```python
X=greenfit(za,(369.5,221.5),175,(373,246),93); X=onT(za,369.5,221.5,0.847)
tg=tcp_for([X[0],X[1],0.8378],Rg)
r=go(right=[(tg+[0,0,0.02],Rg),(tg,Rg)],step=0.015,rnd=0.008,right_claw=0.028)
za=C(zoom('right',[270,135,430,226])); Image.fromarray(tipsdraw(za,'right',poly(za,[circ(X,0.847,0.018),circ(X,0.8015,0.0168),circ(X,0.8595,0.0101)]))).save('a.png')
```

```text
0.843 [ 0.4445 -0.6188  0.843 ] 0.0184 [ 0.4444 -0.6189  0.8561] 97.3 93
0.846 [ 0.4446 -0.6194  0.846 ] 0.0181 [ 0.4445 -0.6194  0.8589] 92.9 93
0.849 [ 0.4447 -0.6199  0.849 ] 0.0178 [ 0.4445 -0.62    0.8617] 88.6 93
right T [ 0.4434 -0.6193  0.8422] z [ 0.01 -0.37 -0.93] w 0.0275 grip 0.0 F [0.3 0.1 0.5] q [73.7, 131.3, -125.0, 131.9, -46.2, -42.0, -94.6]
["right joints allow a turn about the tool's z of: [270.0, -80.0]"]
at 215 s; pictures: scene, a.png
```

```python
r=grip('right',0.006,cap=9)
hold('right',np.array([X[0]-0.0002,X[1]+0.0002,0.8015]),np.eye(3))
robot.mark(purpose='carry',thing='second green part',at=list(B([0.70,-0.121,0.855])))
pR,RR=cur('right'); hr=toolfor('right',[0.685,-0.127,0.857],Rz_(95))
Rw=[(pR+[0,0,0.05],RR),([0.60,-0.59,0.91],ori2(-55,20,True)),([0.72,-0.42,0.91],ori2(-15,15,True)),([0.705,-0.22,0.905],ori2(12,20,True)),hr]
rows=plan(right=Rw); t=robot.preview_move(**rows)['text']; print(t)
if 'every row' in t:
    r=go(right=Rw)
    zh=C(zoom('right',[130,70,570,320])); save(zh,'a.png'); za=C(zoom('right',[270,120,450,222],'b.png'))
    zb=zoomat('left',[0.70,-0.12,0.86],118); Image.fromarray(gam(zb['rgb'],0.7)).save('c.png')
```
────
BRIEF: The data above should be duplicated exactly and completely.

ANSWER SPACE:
```python
X=greenfit(za,(369.5,221.5),175,(373,246),93); X=onT(za,369.5,221.5,0.847)
tg=tcp_for([X[0],X[1],0.8378],Rg)
r=go(right=[(tg+[0,0,0.02],Rg),(tg,Rg)],step=0.015,rnd=0.008,right_claw=0.028)
za=C(zoom('right',[270,135,430,226])); Image.fromarray(tipsdraw(za,'right',poly(za,[circ(X,0.847,0.018),circ(X,0.8015,0.0168),circ(X,0.8595,0.0101)]))).save('a.png')
```

```text
0.843 [ 0.4445 -0.6188  0.843 ] 0.0184 [ 0.4444 -0.6189  0.8561] 97.3 93
0.846 [ 0.4446 -0.6194  0.846 ] 0.0181 [ 0.4445 -0.6194  0.8589] 92.9 93
0.849 [ 0.4447 -0.6199  0.849 ] 0.0178 [ 0.4445 -0.62    0.8617] 88.6 93
right T [ 0.4434 -0.6193  0.8422] z [ 0.01 -0.37 -0.93] w 0.0275 grip 0.0 F [0.3 0.1 0.5] q [73.7, 131.3, -125.0, 131.9, -46.2, -42.0, -94.6]
["right joints allow a turn about the tool's z of: [270.0, -80.0]"]
at 215 s; pictures: scene, a.png
```

```python
r=grip('right',0.006,cap=9)
hold('right',np.array([X[0]-0.0002,X[1]+0.0002,0.8015]),np.eye(3))
robot.mark(purpose='carry',thing='second green part',at=list(B([0.70,-0.121,0.855])))
pR,RR=cur('right'); hr=toolfor('right',[0.685,-0.127,0.857],Rz_(95))
Rw=[(pR+[0,0,0.05],RR),([0.60,-0.59,0.91],ori2(-55,20,True)),([0.72,-0.42,0.91],ori2(-15,15,True)),([0.705,-0.22,0.905],ori2(12,20,True)),hr]
rows=plan(right=Rw); t=robot.preview_move(**rows)['text']; print(t)
if 'every row' in t:
    r=go(right=Rw)
    zh=C(zoom('right',[130,70,570,320])); save(zh,'a.png'); za=C(zoom('right',[270,120,450,222],'b.png'))
    zb=zoomat('left',[0.70,-0.12,0.86],118); Image.fromarray(gam(zb['rgb'],0.7)).save('c.png')
```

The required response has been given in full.